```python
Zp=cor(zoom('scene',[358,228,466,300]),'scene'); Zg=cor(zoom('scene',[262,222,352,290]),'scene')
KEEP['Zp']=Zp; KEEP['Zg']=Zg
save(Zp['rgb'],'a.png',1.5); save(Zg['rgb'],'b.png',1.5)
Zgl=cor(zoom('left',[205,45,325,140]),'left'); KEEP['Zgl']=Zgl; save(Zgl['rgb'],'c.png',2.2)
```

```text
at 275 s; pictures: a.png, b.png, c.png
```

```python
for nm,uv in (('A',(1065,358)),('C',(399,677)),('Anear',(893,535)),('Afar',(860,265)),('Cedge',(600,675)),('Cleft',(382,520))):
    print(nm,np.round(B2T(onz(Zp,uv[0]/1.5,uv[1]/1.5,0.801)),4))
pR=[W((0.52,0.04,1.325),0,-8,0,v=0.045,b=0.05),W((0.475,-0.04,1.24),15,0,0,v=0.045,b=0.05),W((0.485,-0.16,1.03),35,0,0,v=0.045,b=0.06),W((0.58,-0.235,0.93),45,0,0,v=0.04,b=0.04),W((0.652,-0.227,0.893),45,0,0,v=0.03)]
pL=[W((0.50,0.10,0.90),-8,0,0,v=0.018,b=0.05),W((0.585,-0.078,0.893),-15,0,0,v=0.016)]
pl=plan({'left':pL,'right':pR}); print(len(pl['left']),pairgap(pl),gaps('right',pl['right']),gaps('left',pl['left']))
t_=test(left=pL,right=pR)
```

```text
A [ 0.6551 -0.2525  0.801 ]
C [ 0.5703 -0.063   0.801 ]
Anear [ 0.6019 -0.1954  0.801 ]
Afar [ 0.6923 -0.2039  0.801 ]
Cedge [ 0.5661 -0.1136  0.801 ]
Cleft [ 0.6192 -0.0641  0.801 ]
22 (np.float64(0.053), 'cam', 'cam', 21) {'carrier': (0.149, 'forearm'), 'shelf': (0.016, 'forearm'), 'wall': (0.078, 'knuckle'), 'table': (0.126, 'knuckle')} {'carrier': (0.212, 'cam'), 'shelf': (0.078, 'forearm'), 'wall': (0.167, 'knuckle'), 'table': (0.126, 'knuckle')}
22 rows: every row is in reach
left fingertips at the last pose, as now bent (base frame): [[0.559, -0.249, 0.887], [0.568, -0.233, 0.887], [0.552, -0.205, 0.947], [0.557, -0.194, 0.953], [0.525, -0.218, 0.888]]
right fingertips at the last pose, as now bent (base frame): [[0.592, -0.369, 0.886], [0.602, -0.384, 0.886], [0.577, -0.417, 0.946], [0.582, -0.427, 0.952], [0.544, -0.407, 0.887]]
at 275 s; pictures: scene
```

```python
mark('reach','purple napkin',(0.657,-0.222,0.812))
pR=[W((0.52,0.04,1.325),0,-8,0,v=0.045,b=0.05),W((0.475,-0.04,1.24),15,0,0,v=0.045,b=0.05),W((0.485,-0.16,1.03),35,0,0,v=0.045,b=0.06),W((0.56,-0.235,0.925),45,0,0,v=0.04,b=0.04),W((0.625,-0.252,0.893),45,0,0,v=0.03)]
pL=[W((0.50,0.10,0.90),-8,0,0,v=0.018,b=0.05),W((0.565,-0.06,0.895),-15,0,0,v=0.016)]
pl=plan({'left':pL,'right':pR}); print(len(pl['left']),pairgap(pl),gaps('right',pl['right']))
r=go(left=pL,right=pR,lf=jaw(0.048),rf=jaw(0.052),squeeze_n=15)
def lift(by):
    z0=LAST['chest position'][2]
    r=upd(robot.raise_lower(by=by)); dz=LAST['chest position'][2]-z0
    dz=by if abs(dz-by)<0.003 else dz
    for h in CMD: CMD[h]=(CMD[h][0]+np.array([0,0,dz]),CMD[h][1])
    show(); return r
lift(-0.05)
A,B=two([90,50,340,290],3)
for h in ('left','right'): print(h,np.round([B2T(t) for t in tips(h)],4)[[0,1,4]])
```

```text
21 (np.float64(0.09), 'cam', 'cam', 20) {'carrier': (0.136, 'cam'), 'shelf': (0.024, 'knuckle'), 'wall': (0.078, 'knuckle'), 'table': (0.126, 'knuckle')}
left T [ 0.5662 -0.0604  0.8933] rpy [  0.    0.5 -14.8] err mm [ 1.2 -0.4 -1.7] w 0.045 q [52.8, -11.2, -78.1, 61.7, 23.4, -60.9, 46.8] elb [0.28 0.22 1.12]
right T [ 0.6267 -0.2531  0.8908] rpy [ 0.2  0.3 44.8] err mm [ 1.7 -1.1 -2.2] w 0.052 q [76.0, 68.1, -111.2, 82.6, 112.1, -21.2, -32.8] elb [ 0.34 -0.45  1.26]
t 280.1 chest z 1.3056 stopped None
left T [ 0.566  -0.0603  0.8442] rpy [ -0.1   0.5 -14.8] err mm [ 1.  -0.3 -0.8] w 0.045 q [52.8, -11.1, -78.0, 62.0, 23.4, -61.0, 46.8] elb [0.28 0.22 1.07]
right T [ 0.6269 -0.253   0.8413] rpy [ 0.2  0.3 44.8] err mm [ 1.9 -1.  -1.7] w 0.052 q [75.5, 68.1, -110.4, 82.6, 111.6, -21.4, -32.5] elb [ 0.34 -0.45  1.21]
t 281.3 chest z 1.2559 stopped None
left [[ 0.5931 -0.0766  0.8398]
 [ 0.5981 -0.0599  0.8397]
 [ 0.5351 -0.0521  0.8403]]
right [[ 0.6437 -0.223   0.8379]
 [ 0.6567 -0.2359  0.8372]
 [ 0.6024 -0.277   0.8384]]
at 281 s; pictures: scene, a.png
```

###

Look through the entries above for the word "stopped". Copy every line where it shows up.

t 280.1 chest z 1.3056 stopped None
t 281.3 chest z 1.2559 stopped None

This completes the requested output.